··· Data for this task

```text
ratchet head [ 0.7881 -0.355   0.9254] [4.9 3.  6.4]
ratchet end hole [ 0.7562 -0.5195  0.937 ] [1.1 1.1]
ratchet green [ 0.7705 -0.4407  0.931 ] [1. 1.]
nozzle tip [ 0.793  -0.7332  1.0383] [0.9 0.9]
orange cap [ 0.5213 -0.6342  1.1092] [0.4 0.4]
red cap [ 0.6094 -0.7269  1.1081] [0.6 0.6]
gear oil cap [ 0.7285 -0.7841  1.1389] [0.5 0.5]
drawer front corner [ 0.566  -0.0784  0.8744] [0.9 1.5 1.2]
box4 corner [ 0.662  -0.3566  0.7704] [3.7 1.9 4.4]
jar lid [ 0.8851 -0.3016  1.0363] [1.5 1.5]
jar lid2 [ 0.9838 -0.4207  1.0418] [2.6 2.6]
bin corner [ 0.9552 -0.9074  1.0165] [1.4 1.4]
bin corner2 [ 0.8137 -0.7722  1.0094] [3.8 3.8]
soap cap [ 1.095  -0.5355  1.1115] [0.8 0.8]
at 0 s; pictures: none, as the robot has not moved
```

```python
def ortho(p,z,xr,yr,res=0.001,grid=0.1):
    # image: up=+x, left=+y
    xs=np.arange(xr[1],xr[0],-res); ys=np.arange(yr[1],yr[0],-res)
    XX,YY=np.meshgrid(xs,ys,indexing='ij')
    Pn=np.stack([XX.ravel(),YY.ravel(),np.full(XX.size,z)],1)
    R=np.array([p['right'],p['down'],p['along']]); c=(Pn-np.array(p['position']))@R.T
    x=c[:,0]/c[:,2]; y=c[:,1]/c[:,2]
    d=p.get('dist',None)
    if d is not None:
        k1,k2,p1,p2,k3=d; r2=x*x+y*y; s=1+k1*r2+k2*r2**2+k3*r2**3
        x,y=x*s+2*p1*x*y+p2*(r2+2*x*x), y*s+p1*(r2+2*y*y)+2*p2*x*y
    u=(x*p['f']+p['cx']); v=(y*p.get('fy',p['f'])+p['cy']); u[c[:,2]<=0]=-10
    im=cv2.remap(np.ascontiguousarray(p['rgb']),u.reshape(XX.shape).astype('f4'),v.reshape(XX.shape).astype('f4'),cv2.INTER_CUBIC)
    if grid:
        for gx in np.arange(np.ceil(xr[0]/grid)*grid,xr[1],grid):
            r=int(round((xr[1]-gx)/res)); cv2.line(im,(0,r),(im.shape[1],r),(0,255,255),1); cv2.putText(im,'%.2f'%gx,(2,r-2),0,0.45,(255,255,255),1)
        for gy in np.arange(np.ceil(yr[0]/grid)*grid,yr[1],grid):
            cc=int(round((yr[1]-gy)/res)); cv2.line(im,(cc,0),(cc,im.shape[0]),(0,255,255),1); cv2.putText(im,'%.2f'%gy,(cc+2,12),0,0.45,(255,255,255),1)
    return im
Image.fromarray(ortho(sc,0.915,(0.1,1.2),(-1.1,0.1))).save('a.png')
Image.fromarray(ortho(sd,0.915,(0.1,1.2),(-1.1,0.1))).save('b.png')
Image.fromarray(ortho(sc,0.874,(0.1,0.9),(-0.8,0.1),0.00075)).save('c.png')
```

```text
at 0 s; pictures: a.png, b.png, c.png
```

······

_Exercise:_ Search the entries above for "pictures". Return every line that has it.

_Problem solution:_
at 0 s; pictures: none, as the robot has not moved
at 0 s; pictures: a.png, b.png, c.png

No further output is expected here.